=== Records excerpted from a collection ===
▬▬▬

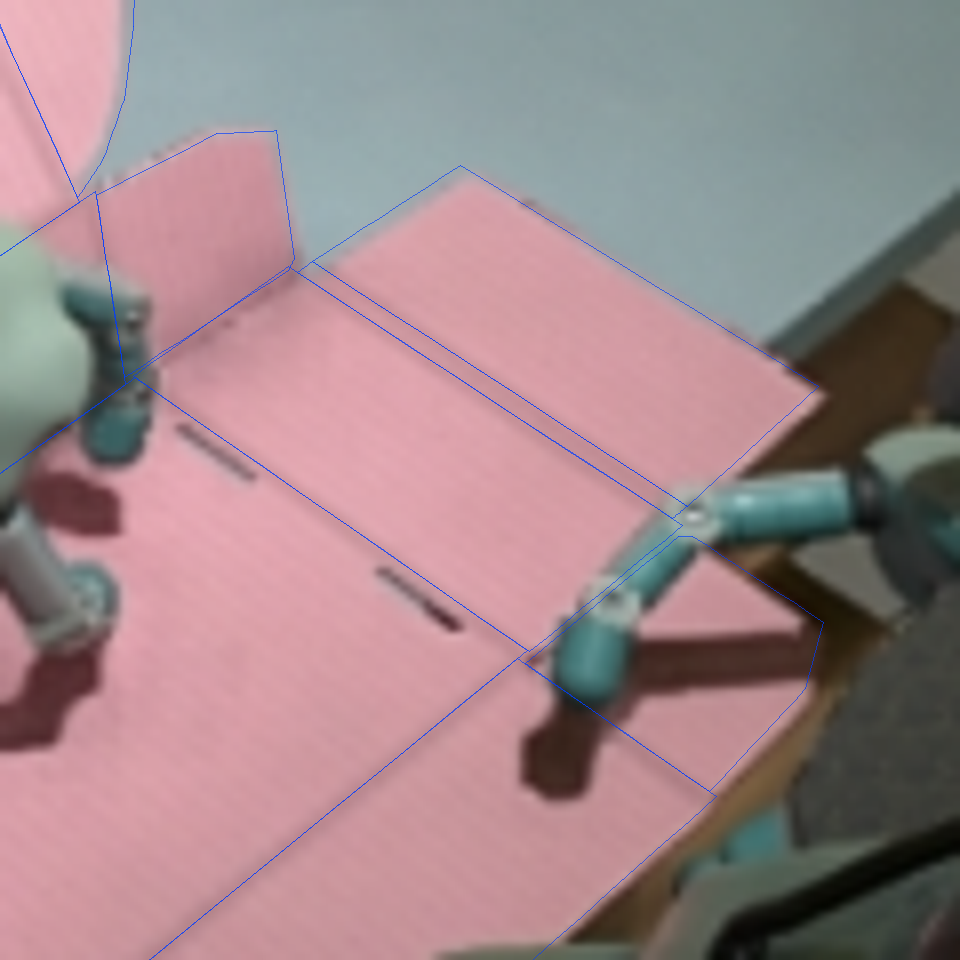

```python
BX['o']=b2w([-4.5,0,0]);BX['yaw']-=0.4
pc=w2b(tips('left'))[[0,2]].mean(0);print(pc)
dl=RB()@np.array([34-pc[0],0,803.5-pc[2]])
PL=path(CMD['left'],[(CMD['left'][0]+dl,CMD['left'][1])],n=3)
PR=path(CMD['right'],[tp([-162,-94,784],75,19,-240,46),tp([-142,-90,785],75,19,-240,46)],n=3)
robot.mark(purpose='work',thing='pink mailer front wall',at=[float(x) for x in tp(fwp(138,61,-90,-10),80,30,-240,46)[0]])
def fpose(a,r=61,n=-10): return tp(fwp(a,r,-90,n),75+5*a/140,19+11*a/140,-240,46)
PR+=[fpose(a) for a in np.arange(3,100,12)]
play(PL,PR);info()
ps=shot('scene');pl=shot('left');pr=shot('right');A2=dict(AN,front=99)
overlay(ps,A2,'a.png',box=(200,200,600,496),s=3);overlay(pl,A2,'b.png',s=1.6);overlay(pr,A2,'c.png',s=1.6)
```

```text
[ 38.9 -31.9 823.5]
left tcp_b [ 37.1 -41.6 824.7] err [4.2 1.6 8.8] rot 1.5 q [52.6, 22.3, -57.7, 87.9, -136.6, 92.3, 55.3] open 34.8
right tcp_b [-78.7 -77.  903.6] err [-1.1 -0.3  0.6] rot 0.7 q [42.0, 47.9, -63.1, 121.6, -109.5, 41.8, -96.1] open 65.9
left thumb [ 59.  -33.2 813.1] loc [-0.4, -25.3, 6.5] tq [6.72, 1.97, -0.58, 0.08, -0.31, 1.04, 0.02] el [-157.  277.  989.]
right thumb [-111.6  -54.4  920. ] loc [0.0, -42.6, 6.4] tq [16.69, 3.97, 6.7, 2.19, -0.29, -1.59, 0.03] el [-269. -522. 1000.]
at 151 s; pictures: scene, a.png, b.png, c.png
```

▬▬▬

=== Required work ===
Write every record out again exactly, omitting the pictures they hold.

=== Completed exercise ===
```python
BX['o']=b2w([-4.5,0,0]);BX['yaw']-=0.4
pc=w2b(tips('left'))[[0,2]].mean(0);print(pc)
dl=RB()@np.array([34-pc[0],0,803.5-pc[2]])
PL=path(CMD['left'],[(CMD['left'][0]+dl,CMD['left'][1])],n=3)
PR=path(CMD['right'],[tp([-162,-94,784],75,19,-240,46),tp([-142,-90,785],75,19,-240,46)],n=3)
robot.mark(purpose='work',thing='pink mailer front wall',at=[float(x) for x in tp(fwp(138,61,-90,-10),80,30,-240,46)[0]])
def fpose(a,r=61,n=-10): return tp(fwp(a,r,-90,n),75+5*a/140,19+11*a/140,-240,46)
PR+=[fpose(a) for a in np.arange(3,100,12)]
play(PL,PR);info()
ps=shot('scene');pl=shot('left');pr=shot('right');A2=dict(AN,front=99)
overlay(ps,A2,'a.png',box=(200,200,600,496),s=3);overlay(pl,A2,'b.png',s=1.6);overlay(pr,A2,'c.png',s=1.6)
```

```text
[ 38.9 -31.9 823.5]
left tcp_b [ 37.1 -41.6 824.7] err [4.2 1.6 8.8] rot 1.5 q [52.6, 22.3, -57.7, 87.9, -136.6, 92.3, 55.3] open 34.8
right tcp_b [-78.7 -77.  903.6] err [-1.1 -0.3  0.6] rot 0.7 q [42.0, 47.9, -63.1, 121.6, -109.5, 41.8, -96.1] open 65.9
left thumb [ 59.  -33.2 813.1] loc [-0.4, -25.3, 6.5] tq [6.72, 1.97, -0.58, 0.08, -0.31, 1.04, 0.02] el [-157.  277.  989.]
right thumb [-111.6  -54.4  920. ] loc [0.0, -42.6, 6.4] tq [16.69, 3.97, 6.7, 2.19, -0.29, -1.59, 0.03] el [-269. -522. 1000.]
at 151 s; pictures: scene, a.png, b.png, c.png
```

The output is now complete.